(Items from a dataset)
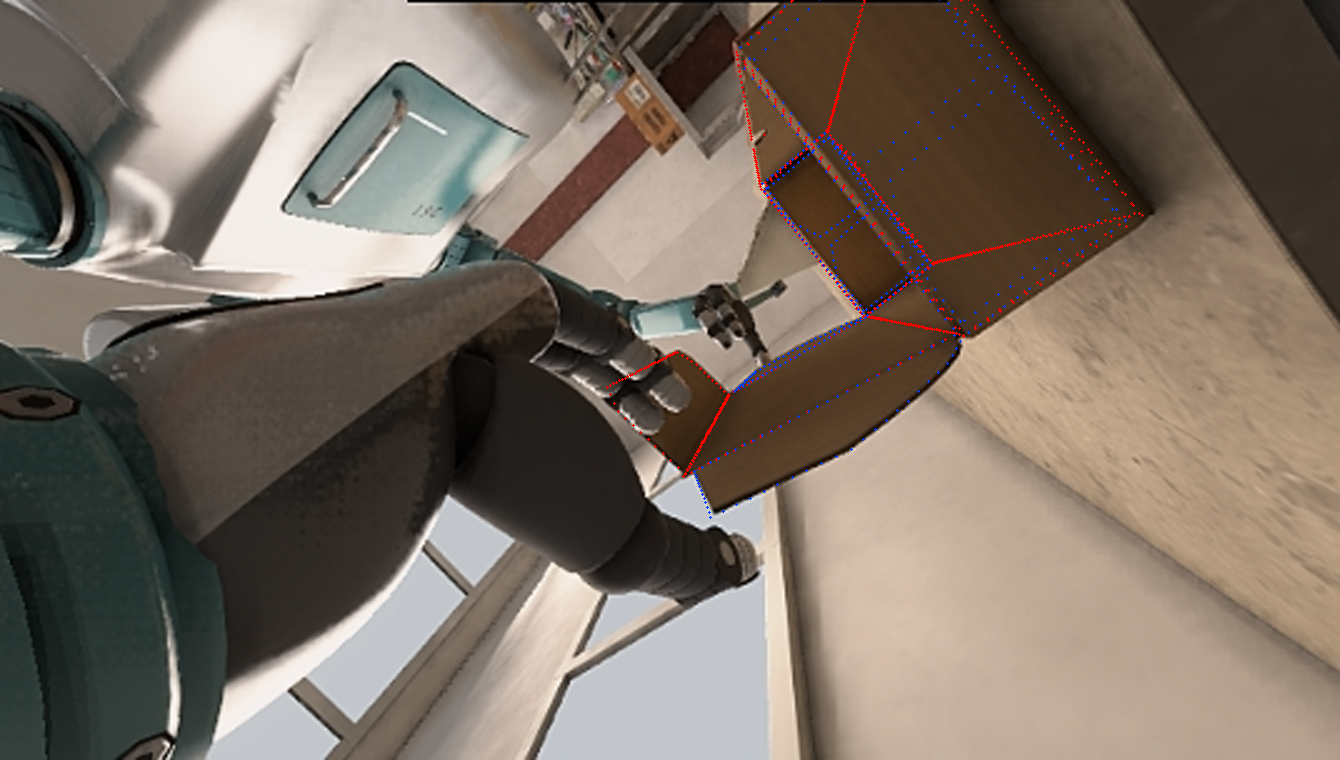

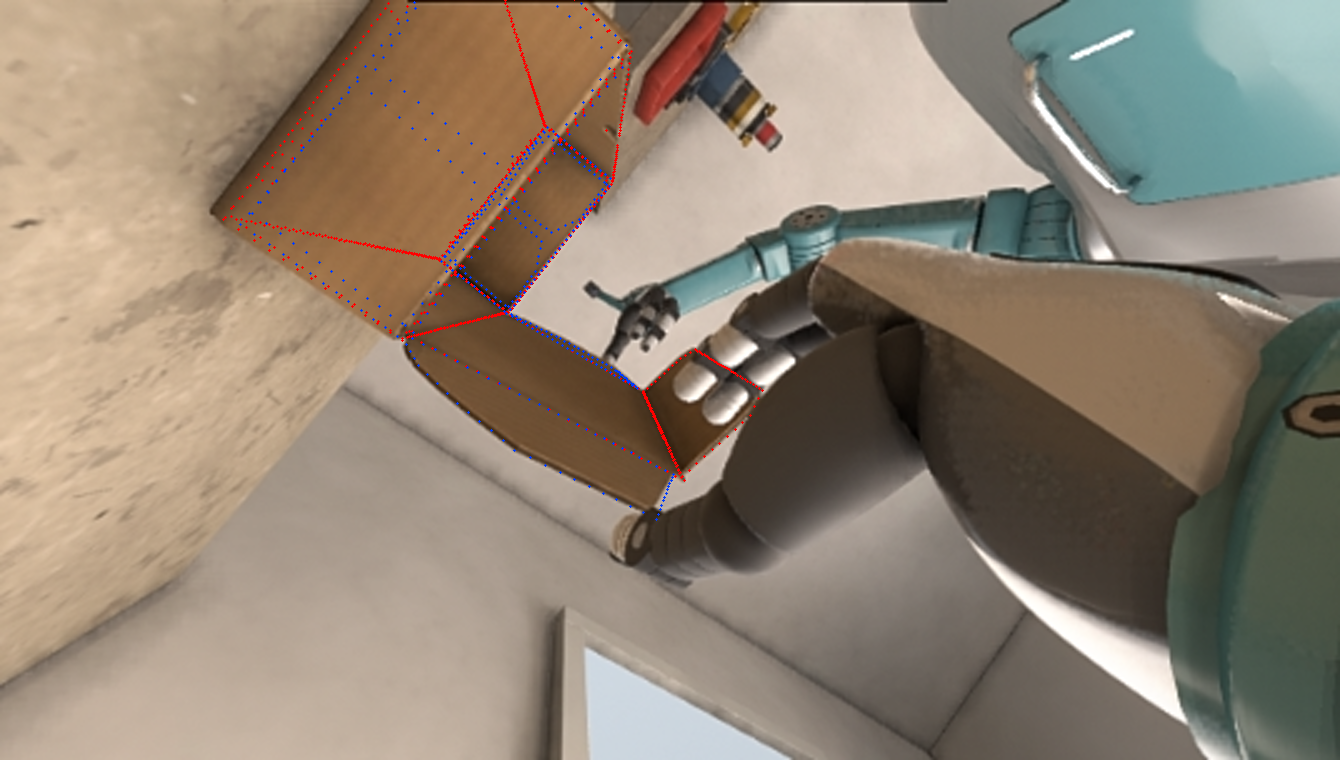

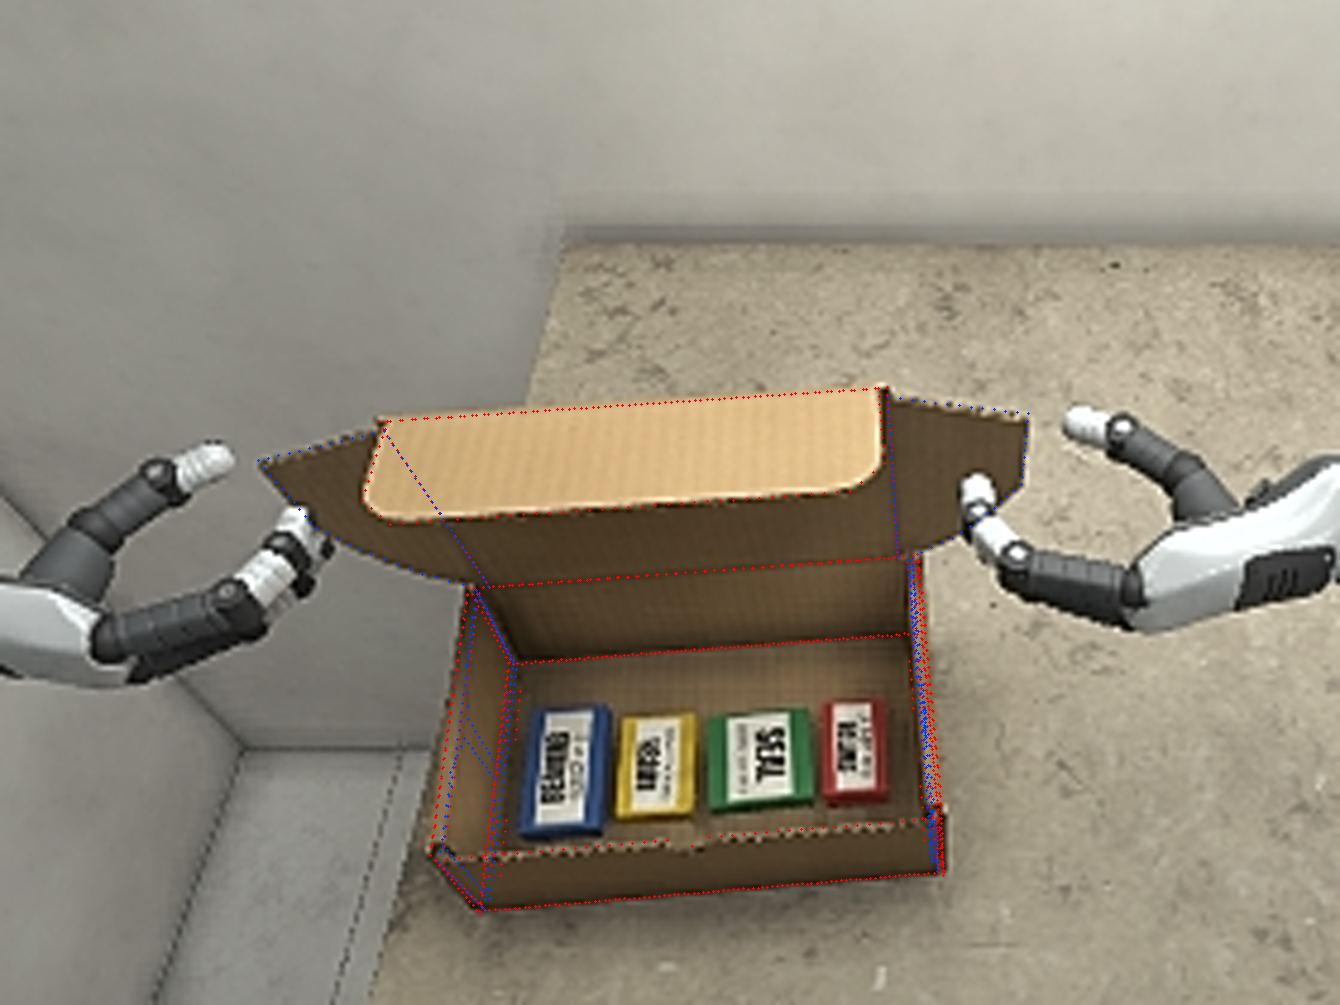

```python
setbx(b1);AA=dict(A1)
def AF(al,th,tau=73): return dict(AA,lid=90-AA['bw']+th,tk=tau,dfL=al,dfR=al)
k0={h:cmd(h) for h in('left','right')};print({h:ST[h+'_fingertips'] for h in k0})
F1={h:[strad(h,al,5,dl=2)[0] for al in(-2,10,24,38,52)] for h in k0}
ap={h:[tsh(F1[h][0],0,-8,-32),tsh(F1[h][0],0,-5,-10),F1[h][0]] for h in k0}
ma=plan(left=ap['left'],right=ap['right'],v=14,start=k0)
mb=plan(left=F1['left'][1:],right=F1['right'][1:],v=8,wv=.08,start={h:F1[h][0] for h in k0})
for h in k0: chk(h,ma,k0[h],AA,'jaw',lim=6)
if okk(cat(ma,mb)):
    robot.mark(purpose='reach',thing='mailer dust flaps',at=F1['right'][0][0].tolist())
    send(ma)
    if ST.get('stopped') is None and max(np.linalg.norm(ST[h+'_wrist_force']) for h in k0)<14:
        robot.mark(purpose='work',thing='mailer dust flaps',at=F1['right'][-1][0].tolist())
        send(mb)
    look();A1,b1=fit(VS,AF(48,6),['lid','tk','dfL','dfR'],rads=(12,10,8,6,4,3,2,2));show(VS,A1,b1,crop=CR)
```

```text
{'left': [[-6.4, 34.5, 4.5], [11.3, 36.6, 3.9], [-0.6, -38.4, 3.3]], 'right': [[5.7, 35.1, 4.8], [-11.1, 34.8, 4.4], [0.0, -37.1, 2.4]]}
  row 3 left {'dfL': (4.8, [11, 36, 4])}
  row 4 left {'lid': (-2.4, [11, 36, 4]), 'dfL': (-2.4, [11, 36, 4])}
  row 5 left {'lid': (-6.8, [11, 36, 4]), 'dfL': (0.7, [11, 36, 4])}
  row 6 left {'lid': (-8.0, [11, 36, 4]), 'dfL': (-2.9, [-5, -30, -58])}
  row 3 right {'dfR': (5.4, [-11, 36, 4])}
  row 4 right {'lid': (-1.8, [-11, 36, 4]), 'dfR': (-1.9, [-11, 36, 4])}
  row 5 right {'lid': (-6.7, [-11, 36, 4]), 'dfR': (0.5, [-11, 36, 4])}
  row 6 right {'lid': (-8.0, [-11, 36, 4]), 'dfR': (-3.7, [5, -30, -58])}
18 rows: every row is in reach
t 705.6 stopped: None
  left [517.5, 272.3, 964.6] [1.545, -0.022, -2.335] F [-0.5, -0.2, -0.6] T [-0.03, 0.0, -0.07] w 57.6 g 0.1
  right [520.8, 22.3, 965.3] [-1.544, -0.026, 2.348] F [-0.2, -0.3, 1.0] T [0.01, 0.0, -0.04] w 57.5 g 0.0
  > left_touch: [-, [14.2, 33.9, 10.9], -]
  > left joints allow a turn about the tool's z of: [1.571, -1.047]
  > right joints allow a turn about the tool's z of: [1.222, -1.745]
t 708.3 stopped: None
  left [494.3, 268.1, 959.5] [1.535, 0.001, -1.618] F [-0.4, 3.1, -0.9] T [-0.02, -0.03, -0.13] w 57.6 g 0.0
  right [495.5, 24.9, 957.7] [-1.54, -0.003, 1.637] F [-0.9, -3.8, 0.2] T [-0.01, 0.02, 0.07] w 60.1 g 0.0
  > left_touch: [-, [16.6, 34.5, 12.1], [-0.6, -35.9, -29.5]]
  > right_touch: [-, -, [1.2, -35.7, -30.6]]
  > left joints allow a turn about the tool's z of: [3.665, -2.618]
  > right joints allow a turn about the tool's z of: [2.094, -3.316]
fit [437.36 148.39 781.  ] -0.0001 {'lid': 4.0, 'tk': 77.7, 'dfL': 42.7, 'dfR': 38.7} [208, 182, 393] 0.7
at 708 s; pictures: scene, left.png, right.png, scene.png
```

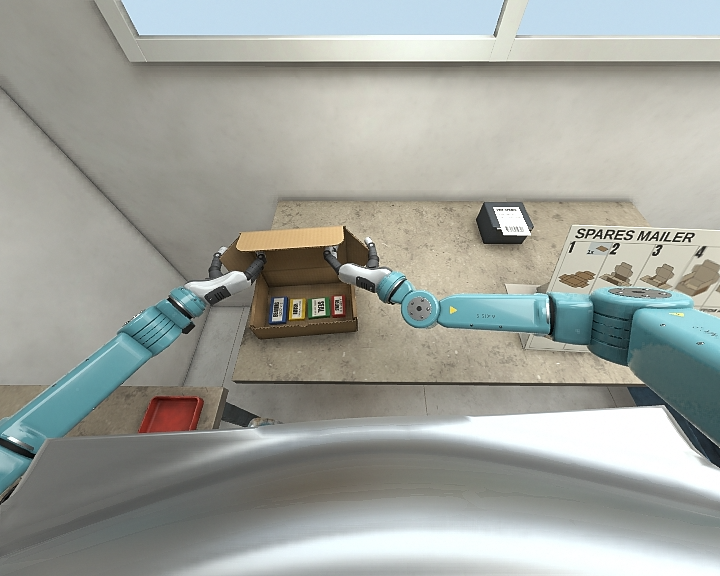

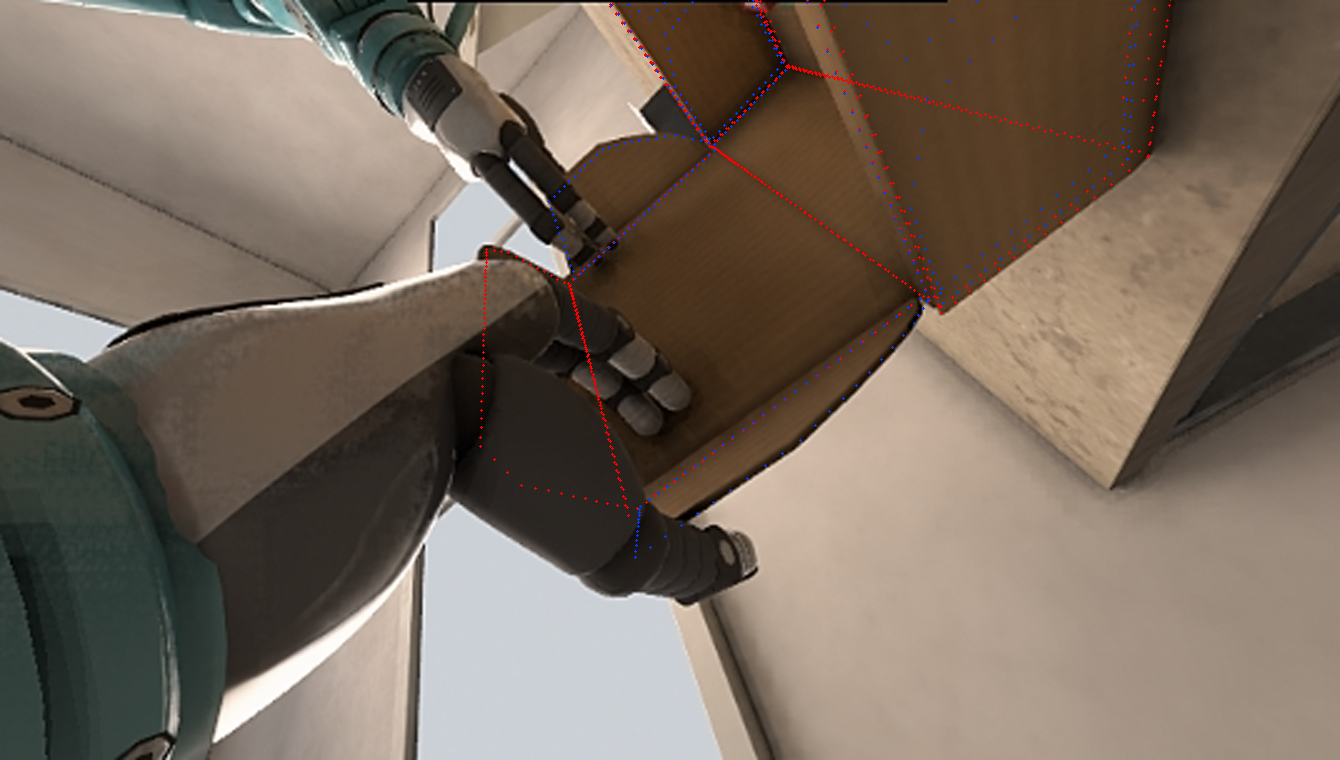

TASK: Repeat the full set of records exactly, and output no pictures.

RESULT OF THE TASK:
```python
setbx(b1);AA=dict(A1)
def AF(al,th,tau=73): return dict(AA,lid=90-AA['bw']+th,tk=tau,dfL=al,dfR=al)
k0={h:cmd(h) for h in('left','right')};print({h:ST[h+'_fingertips'] for h in k0})
F1={h:[strad(h,al,5,dl=2)[0] for al in(-2,10,24,38,52)] for h in k0}
ap={h:[tsh(F1[h][0],0,-8,-32),tsh(F1[h][0],0,-5,-10),F1[h][0]] for h in k0}
ma=plan(left=ap['left'],right=ap['right'],v=14,start=k0)
mb=plan(left=F1['left'][1:],right=F1['right'][1:],v=8,wv=.08,start={h:F1[h][0] for h in k0})
for h in k0: chk(h,ma,k0[h],AA,'jaw',lim=6)
if okk(cat(ma,mb)):
    robot.mark(purpose='reach',thing='mailer dust flaps',at=F1['right'][0][0].tolist())
    send(ma)
    if ST.get('stopped') is None and max(np.linalg.norm(ST[h+'_wrist_force']) for h in k0)<14:
        robot.mark(purpose='work',thing='mailer dust flaps',at=F1['right'][-1][0].tolist())
        send(mb)
    look();A1,b1=fit(VS,AF(48,6),['lid','tk','dfL','dfR'],rads=(12,10,8,6,4,3,2,2));show(VS,A1,b1,crop=CR)
```

```text
{'left': [[-6.4, 34.5, 4.5], [11.3, 36.6, 3.9], [-0.6, -38.4, 3.3]], 'right': [[5.7, 35.1, 4.8], [-11.1, 34.8, 4.4], [0.0, -37.1, 2.4]]}
  row 3 left {'dfL': (4.8, [11, 36, 4])}
  row 4 left {'lid': (-2.4, [11, 36, 4]), 'dfL': (-2.4, [11, 36, 4])}
  row 5 left {'lid': (-6.8, [11, 36, 4]), 'dfL': (0.7, [11, 36, 4])}
  row 6 left {'lid': (-8.0, [11, 36, 4]), 'dfL': (-2.9, [-5, -30, -58])}
  row 3 right {'dfR': (5.4, [-11, 36, 4])}
  row 4 right {'lid': (-1.8, [-11, 36, 4]), 'dfR': (-1.9, [-11, 36, 4])}
  row 5 right {'lid': (-6.7, [-11, 36, 4]), 'dfR': (0.5, [-11, 36, 4])}
  row 6 right {'lid': (-8.0, [-11, 36, 4]), 'dfR': (-3.7, [5, -30, -58])}
18 rows: every row is in reach
t 705.6 stopped: None
  left [517.5, 272.3, 964.6] [1.545, -0.022, -2.335] F [-0.5, -0.2, -0.6] T [-0.03, 0.0, -0.07] w 57.6 g 0.1
  right [520.8, 22.3, 965.3] [-1.544, -0.026, 2.348] F [-0.2, -0.3, 1.0] T [0.01, 0.0, -0.04] w 57.5 g 0.0
  > left_touch: [-, [14.2, 33.9, 10.9], -]
  > left joints allow a turn about the tool's z of: [1.571, -1.047]
  > right joints allow a turn about the tool's z of: [1.222, -1.745]
t 708.3 stopped: None
  left [494.3, 268.1, 959.5] [1.535, 0.001, -1.618] F [-0.4, 3.1, -0.9] T [-0.02, -0.03, -0.13] w 57.6 g 0.0
  right [495.5, 24.9, 957.7] [-1.54, -0.003, 1.637] F [-0.9, -3.8, 0.2] T [-0.01, 0.02, 0.07] w 60.1 g 0.0
  > left_touch: [-, [16.6, 34.5, 12.1], [-0.6, -35.9, -29.5]]
  > right_touch: [-, -, [1.2, -35.7, -30.6]]
  > left joints allow a turn about the tool's z of: [3.665, -2.618]
  > right joints allow a turn about the tool's z of: [2.094, -3.316]
fit [437.36 148.39 781.  ] -0.0001 {'lid': 4.0, 'tk': 77.7, 'dfL': 42.7, 'dfR': 38.7} [208, 182, 393] 0.7
at 708 s; pictures: scene, left.png, right.png, scene.png
```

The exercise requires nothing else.